In a corporate transaction, whether it be shares or assets, the buyer may seek forms of contractual protection by way of Warranties and Indemnities. The buyer will require the seller to include these within the share or asset purchase agreement. This article will discuss why including Warranties and Indemnities will be of benefit to the buyer in mergers and acquisition transactions.
Why does a Buyer need them?
The principle of caveat emptor (let the buyer beware) applies, which places the responsibility on the buyer to gather as much information as possible on the condition of the target company. This is known as a due diligence exercise. English law will not generally afford the Buyer any protection on the purchase, so the due diligence needs to be carried out thoroughly. The information provided from the due diligence exercise will ultimately give the buyer an understanding of the value of the business and can agree on a price with the seller.
The buyer will seek protection using warranties and indemnities and in turn, the seller will attempt to limit their liability by disclosing as much information as possible.
What are Warranties?
A warranty is a statement made by the seller as to the condition of certain aspects of the business.
During the due diligence exercise into the business, the buyer will find relevant information as well as further information that may be provided from the warranties given by the seller in the sale and purchase agreement. In conjunction with the warranties, the seller will prepare a disclosure letter, which will set out general and specific disclosures regarding the warranties given.
An example could include where the seller is asked to give a warranty that the business is not subject to any legal dispute. The seller would include the details of any relevant disputes in the disclosure letter and therefore the buyer will have no right to claim damages in relation to the disputes that have been disclosed.
What are Indemnities?
Indemnities are for known and specific matters but fall outside the buyer’s responsibility. An indemnity promises to reimburse the buyer should a particular liability arise and does not allow the seller “off the hook” by making disclosures to the buyer.
For example, if X indemnifies Y for loss suffered because of a particular event, then, should that event occur, X should reimburse Y for the loss suffered. Indemnities can be used in circumstances where a breach of warranty may not necessarily give rise to a claim in damages.
One of the benefits of an indemnity is that the buyer has no obligation to mitigate its loss compared to a warranty.
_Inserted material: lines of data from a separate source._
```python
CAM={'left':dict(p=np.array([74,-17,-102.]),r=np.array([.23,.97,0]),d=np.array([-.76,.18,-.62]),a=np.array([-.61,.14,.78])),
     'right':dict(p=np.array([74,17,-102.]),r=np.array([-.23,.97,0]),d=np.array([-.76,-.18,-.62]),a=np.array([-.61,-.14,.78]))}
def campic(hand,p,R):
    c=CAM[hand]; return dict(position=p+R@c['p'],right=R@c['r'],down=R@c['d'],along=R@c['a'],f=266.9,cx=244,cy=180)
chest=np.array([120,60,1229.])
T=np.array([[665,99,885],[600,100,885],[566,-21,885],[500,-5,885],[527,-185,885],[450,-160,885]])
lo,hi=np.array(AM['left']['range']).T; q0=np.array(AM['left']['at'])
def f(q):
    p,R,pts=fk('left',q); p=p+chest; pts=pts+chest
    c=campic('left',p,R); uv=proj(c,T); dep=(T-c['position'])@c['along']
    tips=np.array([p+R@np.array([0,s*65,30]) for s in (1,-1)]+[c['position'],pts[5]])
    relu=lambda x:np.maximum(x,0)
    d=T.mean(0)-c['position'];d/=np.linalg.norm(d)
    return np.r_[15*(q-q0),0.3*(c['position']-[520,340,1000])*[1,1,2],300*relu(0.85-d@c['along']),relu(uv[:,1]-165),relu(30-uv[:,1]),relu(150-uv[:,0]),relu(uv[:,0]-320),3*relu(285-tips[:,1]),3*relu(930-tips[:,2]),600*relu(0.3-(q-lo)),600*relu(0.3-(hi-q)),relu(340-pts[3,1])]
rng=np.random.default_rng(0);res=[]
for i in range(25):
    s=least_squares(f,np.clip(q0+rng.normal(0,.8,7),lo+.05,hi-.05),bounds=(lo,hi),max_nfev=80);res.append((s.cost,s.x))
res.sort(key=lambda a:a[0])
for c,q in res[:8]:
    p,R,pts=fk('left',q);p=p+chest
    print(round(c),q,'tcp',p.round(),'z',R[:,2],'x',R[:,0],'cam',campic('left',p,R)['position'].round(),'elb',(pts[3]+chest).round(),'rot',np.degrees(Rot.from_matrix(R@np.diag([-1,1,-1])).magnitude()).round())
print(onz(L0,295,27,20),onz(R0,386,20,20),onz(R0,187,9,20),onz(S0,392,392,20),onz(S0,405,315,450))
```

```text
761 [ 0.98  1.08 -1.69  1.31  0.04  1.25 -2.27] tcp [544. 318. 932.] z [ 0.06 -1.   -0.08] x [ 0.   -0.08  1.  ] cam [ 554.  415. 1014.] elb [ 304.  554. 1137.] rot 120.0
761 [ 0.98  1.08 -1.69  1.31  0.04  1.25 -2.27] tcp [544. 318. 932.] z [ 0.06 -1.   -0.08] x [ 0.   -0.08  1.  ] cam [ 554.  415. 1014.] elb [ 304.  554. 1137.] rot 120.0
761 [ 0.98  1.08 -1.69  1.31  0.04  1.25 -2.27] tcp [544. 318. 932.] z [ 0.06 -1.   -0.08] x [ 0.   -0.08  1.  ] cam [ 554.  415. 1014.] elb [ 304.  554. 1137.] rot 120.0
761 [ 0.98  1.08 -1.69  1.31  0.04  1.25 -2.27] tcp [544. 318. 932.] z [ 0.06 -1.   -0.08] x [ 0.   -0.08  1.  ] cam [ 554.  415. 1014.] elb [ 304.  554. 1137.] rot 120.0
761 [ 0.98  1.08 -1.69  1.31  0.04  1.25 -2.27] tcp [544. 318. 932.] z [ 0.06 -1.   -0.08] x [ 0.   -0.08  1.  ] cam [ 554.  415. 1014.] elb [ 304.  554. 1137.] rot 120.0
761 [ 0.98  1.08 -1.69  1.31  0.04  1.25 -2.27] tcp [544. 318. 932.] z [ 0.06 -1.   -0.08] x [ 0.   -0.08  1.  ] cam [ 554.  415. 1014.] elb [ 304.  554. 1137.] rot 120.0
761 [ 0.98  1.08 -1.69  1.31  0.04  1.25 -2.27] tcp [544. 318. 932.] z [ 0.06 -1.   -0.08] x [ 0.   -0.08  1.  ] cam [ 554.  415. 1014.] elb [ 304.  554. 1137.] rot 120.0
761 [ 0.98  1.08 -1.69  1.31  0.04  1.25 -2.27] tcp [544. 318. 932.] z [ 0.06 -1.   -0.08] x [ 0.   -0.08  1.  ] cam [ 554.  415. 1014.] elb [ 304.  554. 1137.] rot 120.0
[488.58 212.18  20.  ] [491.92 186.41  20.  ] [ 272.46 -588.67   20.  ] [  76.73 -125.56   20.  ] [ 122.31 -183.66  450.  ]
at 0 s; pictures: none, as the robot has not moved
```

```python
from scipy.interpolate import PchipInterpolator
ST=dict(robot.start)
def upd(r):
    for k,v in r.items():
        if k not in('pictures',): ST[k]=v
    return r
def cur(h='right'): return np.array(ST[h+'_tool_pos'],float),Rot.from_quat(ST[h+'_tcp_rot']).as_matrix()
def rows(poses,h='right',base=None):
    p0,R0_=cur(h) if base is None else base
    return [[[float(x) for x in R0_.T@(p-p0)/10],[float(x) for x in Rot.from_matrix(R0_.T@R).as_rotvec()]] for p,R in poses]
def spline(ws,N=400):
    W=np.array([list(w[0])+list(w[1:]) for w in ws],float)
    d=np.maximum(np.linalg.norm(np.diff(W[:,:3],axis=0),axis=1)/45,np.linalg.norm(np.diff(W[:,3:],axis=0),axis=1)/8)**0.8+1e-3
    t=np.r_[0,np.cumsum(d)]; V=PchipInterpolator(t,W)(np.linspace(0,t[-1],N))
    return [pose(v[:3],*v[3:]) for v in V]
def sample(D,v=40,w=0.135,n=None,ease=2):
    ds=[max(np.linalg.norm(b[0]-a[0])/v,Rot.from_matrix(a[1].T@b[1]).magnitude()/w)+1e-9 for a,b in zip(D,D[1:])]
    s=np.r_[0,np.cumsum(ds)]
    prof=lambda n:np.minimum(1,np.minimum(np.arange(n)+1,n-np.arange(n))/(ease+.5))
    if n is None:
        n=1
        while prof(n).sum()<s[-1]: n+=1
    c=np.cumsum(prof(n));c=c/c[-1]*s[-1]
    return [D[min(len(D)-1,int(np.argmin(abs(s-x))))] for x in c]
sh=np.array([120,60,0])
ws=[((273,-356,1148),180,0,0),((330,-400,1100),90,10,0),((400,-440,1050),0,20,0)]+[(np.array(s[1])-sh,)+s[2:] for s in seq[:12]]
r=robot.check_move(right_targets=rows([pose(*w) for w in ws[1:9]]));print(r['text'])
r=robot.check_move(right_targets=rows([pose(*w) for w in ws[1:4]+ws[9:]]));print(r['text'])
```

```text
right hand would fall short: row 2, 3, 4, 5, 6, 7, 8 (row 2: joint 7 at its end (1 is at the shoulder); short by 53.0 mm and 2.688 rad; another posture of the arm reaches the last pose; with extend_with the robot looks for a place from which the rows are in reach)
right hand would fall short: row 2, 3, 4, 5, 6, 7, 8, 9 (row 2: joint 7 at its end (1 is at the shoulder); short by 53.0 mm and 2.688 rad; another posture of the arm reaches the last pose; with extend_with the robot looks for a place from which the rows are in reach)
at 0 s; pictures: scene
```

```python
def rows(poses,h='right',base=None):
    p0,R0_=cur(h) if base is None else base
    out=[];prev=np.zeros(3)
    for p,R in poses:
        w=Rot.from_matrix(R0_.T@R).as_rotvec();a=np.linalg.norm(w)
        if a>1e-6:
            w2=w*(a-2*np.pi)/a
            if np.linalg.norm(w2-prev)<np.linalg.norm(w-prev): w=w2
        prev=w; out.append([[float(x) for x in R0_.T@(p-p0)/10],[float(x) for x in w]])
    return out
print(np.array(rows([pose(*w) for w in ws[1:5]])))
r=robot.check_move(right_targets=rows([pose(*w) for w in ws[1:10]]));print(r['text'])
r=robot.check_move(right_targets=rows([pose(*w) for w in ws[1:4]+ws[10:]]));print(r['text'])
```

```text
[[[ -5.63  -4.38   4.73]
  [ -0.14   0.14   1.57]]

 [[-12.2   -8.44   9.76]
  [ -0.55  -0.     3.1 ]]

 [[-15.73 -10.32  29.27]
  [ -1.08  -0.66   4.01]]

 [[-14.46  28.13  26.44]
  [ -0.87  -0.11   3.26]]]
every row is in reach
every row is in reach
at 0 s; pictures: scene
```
What is the difference between them?
In simple terms, warranties protect against the unknown and indemnities allocate risk in respect of a known liability. An award of damages for breach of warranty aims to put the claimant in the position it would have been in had the warranty been true, subject to the usual contractual rules. The indemnity operates to protect a risk that may or may not materialise and will compensate the buyer pound for pound for a specific loss.